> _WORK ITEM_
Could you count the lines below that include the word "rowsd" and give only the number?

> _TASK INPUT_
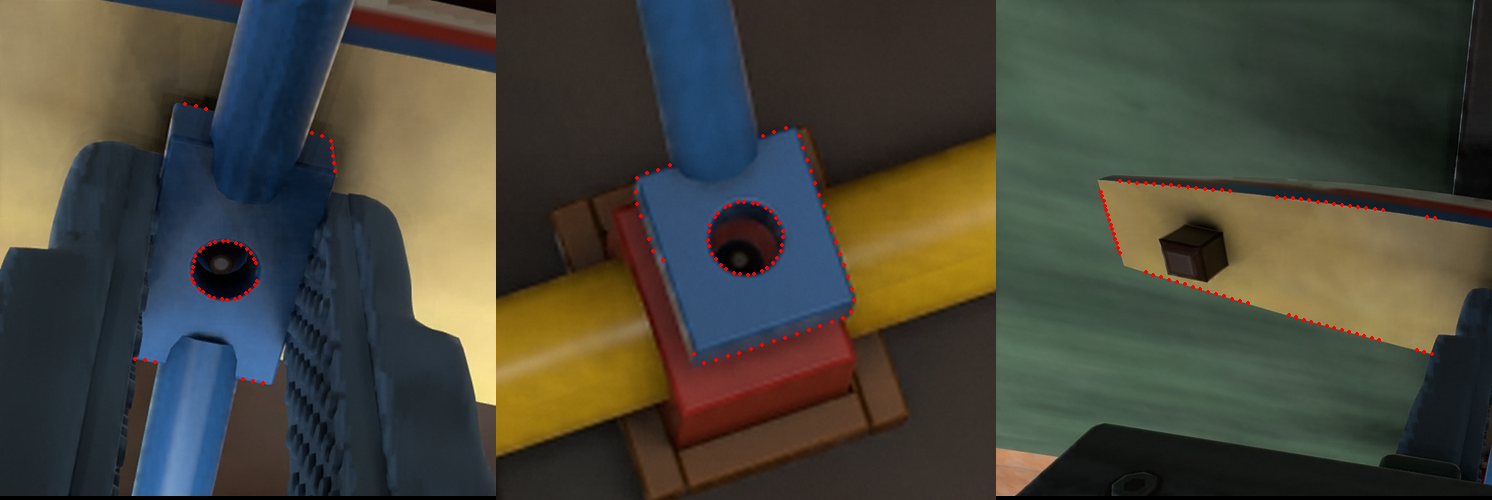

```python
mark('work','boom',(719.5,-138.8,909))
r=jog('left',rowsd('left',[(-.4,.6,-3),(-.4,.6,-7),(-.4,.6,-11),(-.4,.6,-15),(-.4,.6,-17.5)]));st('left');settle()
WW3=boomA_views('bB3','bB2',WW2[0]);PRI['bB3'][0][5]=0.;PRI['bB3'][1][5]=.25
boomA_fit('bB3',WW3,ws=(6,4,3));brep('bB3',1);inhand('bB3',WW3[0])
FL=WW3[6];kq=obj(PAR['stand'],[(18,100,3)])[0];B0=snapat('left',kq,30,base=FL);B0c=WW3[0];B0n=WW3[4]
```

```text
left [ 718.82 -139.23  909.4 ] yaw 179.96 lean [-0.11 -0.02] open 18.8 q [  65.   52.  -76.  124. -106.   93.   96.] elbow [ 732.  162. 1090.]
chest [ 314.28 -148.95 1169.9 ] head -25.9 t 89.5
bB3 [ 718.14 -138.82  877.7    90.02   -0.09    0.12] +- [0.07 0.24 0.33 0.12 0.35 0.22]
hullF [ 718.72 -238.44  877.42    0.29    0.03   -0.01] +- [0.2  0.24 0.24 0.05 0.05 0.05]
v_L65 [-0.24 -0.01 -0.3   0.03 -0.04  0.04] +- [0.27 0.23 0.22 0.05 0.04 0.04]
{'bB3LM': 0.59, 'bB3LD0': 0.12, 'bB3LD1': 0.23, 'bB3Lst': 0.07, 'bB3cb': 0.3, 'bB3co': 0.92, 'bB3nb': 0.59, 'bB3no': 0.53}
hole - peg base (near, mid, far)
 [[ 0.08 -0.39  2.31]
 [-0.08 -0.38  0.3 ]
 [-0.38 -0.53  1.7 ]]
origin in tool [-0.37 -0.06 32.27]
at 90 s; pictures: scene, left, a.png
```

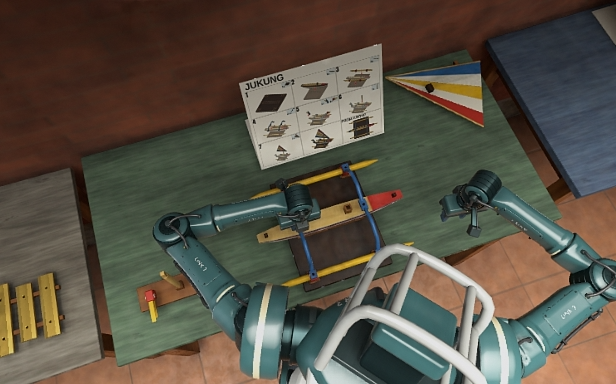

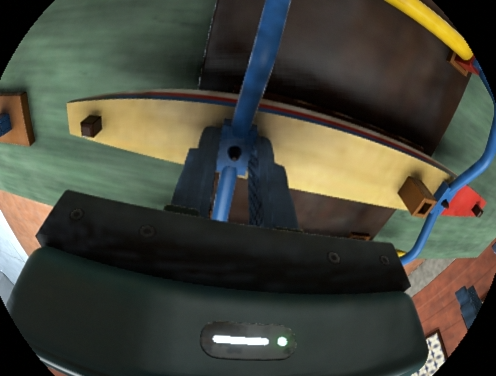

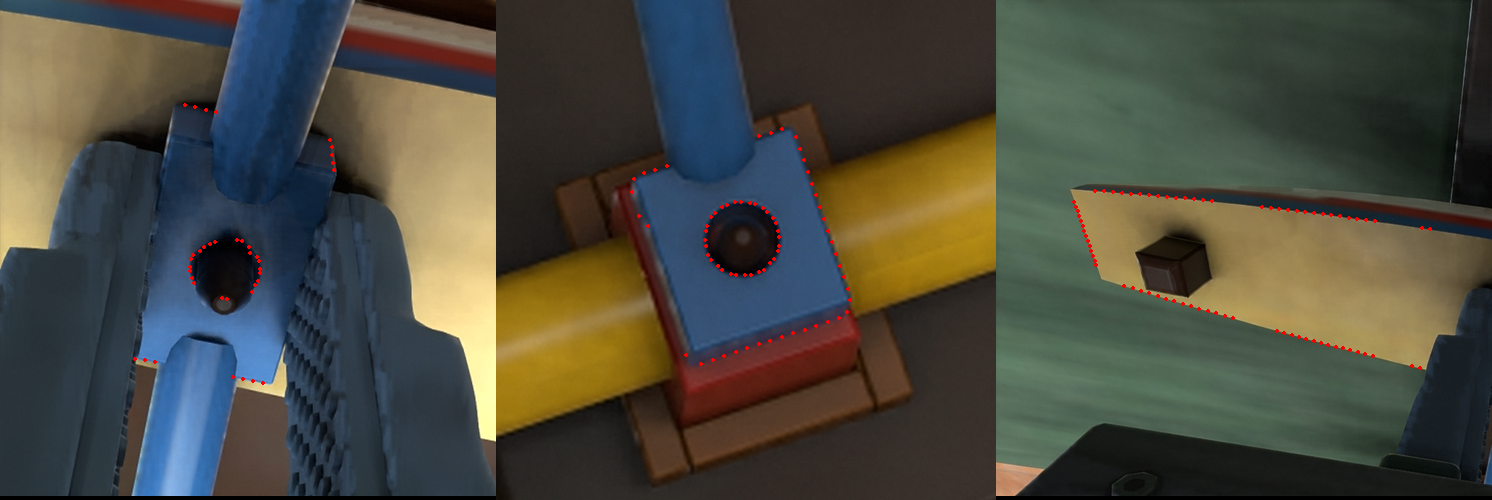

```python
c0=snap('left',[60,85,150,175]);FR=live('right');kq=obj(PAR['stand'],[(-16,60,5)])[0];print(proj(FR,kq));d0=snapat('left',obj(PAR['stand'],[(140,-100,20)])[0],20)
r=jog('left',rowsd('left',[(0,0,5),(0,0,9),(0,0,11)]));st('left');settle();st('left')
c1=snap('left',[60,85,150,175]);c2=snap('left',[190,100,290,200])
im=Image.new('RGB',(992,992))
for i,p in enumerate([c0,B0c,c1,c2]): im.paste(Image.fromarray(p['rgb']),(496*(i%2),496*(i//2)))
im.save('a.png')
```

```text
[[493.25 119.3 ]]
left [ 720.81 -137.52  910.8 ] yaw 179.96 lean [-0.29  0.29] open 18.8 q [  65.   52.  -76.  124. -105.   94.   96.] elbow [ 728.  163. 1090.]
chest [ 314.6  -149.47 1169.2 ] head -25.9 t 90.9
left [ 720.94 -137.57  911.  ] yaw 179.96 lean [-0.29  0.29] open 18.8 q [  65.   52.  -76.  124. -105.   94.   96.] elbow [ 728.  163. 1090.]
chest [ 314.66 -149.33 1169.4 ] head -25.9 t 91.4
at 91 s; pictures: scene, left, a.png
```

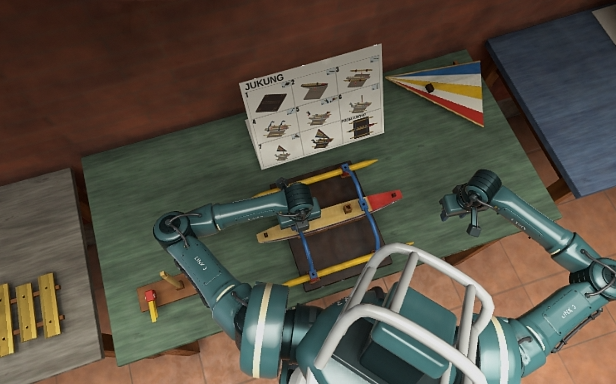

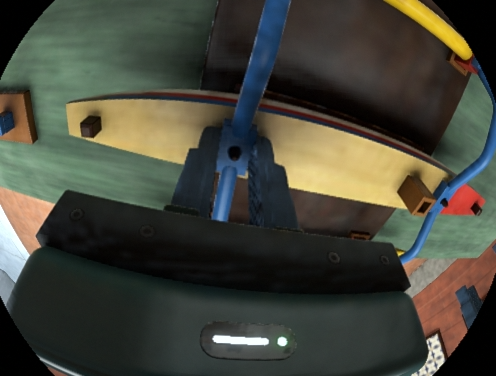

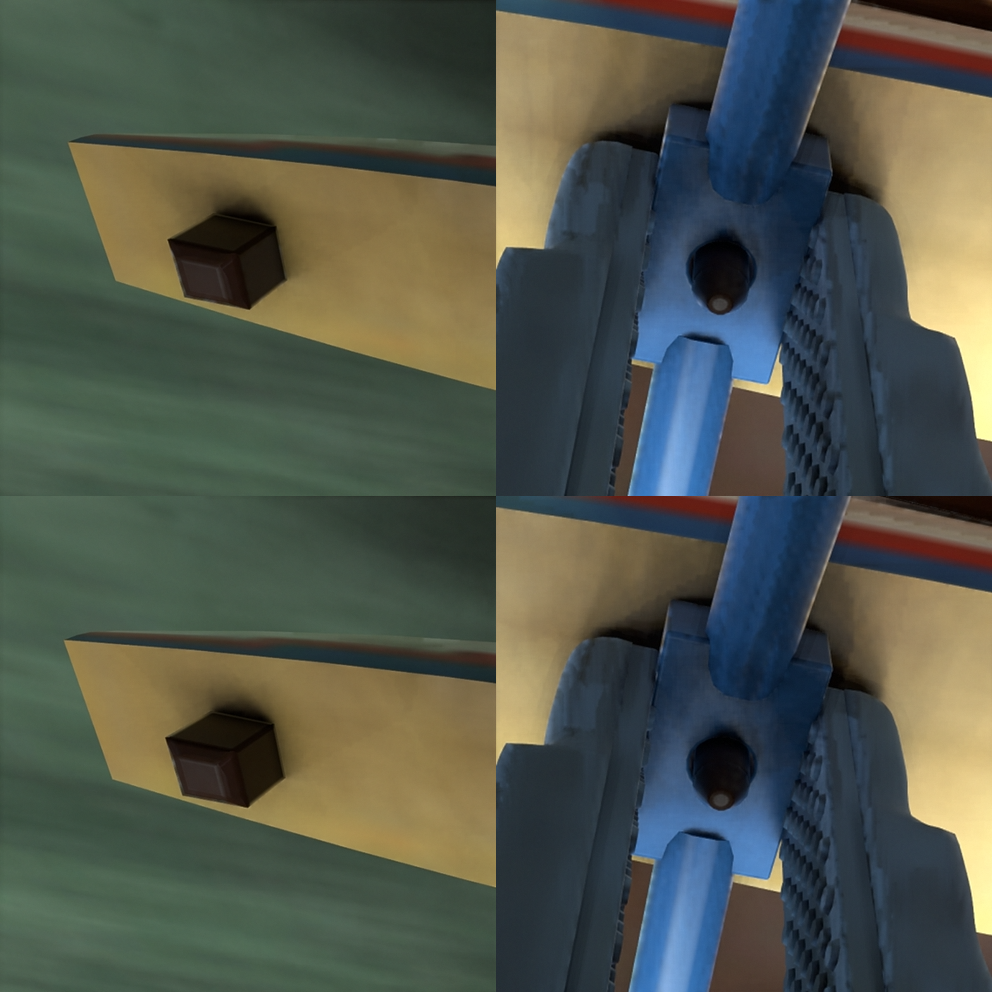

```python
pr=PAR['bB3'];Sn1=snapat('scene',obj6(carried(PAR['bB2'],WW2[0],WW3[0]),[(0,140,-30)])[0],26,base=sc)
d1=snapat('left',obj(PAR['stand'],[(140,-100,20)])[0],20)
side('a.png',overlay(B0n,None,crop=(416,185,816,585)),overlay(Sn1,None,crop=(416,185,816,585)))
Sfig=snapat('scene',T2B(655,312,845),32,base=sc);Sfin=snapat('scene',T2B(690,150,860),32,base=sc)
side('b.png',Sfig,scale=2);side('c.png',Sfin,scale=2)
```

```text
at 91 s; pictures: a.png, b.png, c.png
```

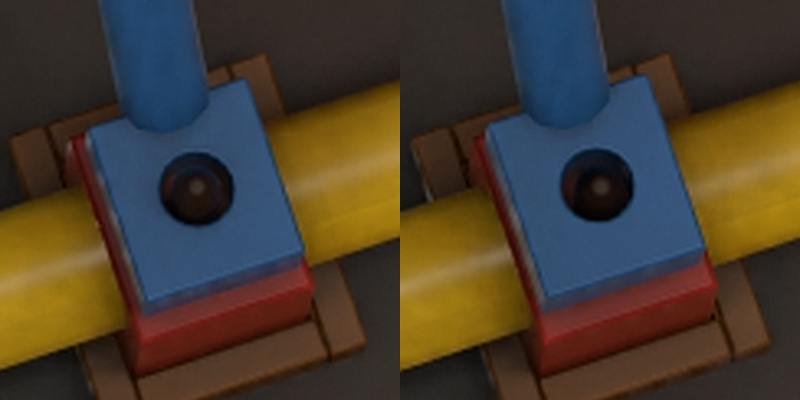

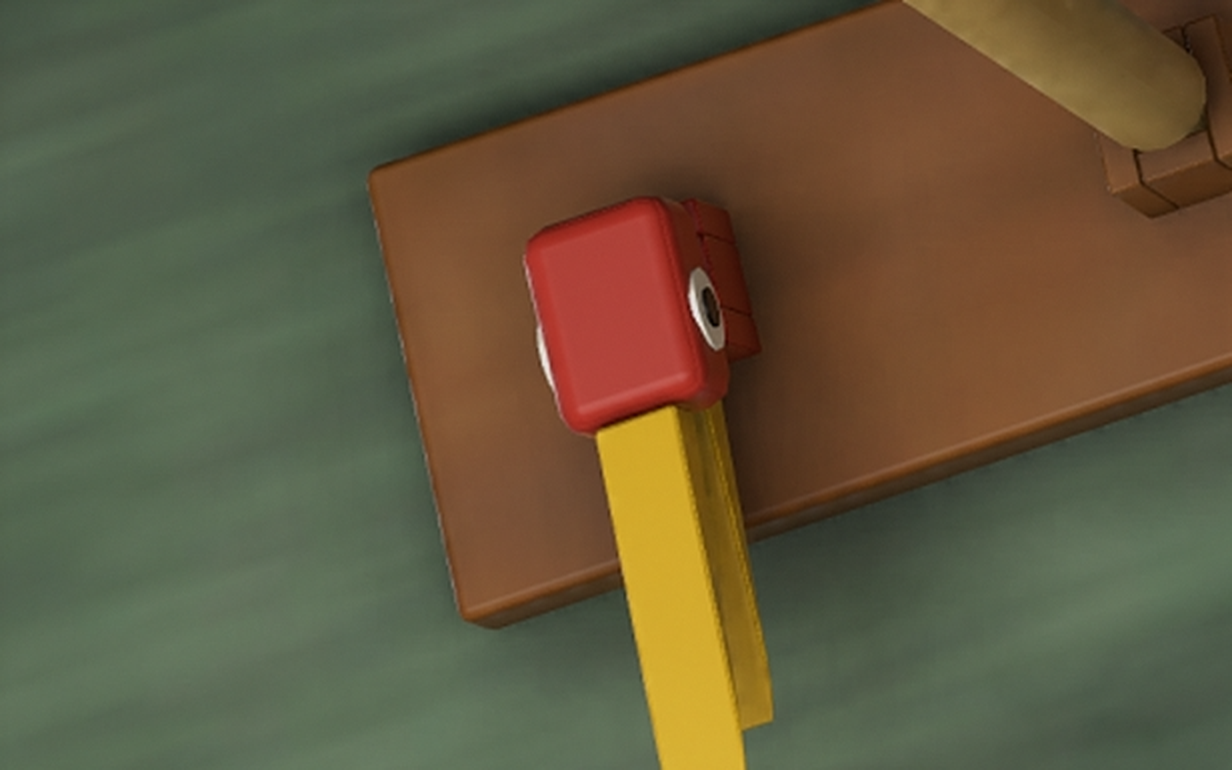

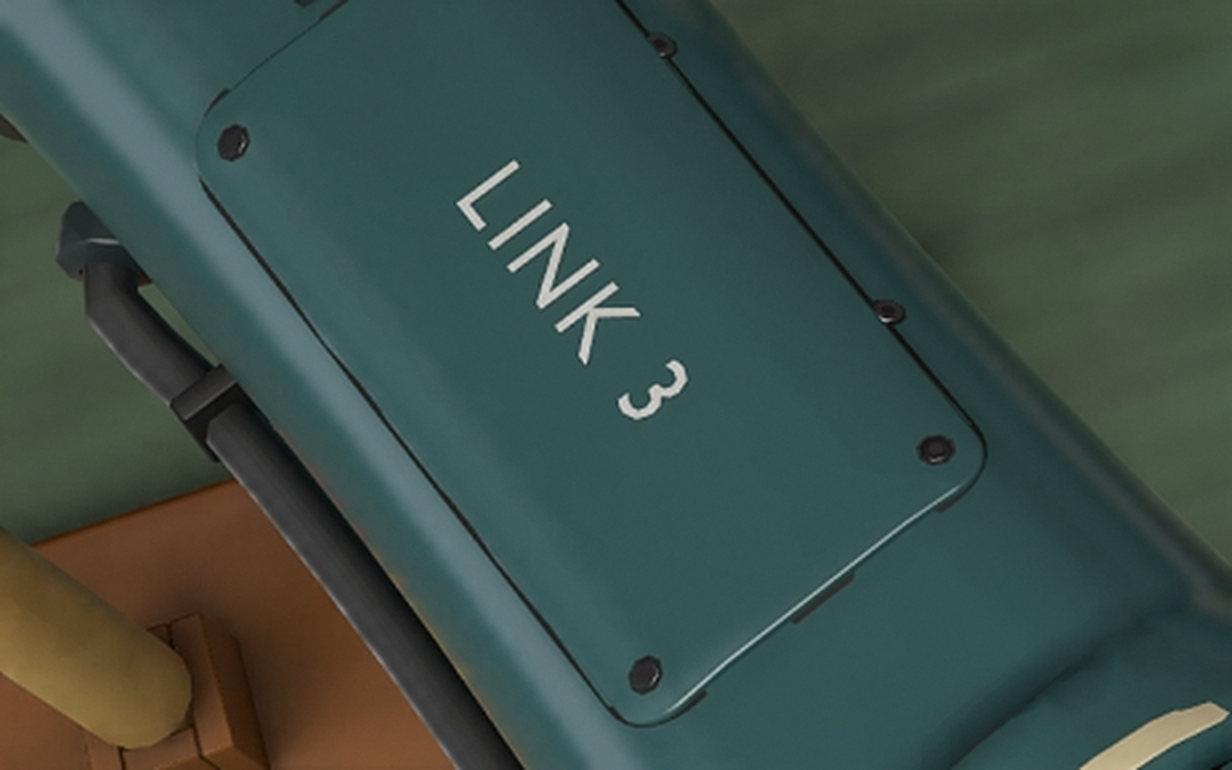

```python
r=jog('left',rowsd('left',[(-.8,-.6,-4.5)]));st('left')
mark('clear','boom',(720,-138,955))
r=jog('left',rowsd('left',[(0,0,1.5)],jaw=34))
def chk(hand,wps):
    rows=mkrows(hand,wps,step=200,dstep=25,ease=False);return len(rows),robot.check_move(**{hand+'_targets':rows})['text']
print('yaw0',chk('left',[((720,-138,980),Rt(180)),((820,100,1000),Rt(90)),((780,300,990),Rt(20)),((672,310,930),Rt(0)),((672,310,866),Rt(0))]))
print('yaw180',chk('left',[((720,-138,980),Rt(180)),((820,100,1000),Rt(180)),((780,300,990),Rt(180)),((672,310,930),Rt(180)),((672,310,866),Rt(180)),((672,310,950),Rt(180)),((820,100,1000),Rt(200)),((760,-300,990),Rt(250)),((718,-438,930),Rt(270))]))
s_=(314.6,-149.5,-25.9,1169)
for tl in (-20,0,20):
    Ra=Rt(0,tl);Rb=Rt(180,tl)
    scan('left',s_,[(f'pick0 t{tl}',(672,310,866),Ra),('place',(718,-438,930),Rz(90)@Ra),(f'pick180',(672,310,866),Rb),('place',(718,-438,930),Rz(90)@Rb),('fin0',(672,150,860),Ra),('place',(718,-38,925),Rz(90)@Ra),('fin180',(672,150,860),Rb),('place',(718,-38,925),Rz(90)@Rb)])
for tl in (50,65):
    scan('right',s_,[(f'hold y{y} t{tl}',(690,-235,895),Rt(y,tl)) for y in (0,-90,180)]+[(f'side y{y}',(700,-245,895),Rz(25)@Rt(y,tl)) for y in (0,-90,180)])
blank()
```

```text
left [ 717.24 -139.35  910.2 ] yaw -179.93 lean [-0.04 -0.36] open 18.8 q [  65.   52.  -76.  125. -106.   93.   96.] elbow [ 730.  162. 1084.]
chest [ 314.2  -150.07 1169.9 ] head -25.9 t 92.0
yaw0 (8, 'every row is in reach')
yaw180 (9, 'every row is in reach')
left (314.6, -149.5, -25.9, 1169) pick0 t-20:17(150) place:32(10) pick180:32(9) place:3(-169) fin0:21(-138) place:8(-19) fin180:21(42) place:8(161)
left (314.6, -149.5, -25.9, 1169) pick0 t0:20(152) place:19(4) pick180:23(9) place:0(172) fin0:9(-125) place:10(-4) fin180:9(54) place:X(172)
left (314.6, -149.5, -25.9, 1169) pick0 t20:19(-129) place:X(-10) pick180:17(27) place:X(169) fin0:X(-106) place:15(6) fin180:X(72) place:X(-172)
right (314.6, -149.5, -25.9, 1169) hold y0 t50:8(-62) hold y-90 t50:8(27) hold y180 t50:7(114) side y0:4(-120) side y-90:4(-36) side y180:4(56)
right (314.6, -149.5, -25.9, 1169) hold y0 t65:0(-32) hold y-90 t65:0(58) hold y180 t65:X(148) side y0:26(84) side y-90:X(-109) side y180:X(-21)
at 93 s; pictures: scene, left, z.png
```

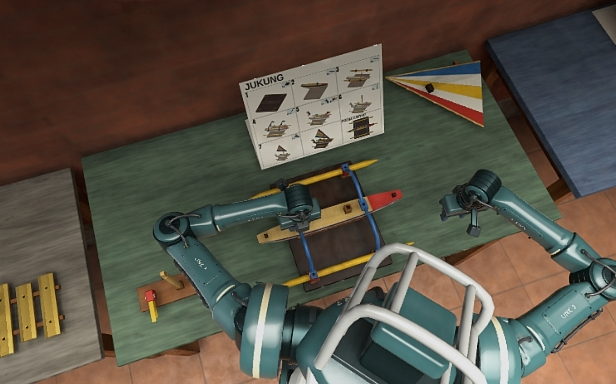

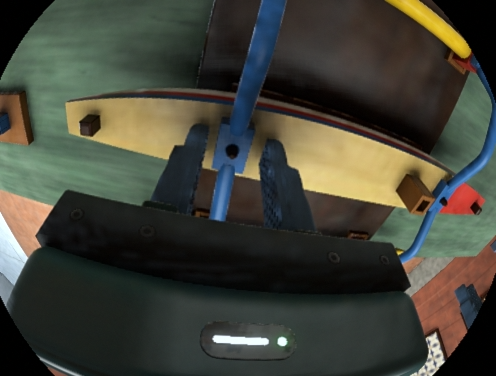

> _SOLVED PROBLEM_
4